Le président de la Commission électorale nationale Kim Yong-Deok a fait part d'une "inquiétude croissante" face à cette tension avant l'élection d'un nouveau président, qui devrait avoir lieu le 9 mai.

"Le scrutin doit fournir l'occasion de dépasser les divisions et les conflits et d'aboutir à l'unité nationale et l'harmonie", a-t-il déclaré dans un discours télévisé en direct.

Dans ses éditoriaux, la presse sud-coréenne appelait à mettre fin aux manifestations de rue. Opposants comme partisans de Geun-Hye Park s'étaient rassemblés à Séoul pour entendre la décision de la Cour constitutionnelle qui a entériné vendredi la destitution de la présidente.

50.000 manifestants

Des milliers de policiers anti-émeutes étaient déployés à Séoul alors qu'environ 50.000 manifestants opposés à Geun-Hye Park célébraient le verdict en scandant: "le peuple a gagné! Arrêtez Park!".
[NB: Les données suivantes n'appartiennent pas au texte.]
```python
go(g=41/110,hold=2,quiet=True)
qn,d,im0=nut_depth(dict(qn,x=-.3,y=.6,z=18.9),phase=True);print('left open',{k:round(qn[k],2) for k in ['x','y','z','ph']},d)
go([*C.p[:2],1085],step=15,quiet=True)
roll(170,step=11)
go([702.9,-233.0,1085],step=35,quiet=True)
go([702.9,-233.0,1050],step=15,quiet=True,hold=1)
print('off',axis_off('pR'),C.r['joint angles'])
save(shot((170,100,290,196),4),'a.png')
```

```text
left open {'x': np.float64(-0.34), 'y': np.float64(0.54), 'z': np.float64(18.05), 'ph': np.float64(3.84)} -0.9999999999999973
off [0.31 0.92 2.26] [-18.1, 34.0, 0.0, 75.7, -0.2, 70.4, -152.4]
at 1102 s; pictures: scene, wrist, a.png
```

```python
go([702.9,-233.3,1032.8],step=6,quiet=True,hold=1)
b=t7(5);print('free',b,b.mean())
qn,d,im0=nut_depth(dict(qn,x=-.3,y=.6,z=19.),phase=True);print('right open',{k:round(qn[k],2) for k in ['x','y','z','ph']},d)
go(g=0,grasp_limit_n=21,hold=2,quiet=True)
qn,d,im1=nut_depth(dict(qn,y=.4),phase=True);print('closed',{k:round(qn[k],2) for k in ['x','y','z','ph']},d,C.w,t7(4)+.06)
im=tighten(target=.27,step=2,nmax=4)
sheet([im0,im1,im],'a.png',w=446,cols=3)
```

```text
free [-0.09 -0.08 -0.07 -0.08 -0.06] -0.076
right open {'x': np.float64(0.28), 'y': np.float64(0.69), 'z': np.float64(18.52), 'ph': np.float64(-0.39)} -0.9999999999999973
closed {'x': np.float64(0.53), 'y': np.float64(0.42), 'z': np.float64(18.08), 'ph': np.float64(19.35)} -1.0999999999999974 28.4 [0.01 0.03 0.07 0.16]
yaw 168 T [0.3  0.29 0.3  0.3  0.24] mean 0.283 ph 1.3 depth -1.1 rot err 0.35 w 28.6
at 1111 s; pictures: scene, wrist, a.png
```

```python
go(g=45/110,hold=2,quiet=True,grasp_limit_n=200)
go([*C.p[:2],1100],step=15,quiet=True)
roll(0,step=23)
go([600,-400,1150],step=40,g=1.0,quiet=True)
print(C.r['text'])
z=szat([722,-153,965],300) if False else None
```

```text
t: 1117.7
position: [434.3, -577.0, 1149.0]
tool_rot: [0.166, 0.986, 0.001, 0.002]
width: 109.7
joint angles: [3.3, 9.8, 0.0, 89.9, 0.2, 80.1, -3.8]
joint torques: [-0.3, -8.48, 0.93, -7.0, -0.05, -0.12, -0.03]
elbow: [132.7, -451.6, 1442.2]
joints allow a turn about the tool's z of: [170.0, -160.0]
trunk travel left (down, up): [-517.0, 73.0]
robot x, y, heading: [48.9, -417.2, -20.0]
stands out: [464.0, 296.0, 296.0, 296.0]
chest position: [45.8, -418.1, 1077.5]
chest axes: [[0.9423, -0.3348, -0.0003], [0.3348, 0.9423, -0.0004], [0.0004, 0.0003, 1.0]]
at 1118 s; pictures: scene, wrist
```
De leur côté, environ 20.000 partisans de Geun-Hye Park en colère s'étaient regroupés pour réclamer un ré-examen de la décision de la Cour. La police avait installé des barrières pour séparer les manifestations opposées.

Geun-Hye Park, 65 ans, fille du dictateur militaire Park Chung-Hee, était devenue en 2012 la première femme à présider son pays. Elle devient le premier chef de l’État de Corée du Sud à être limogé de la sorte.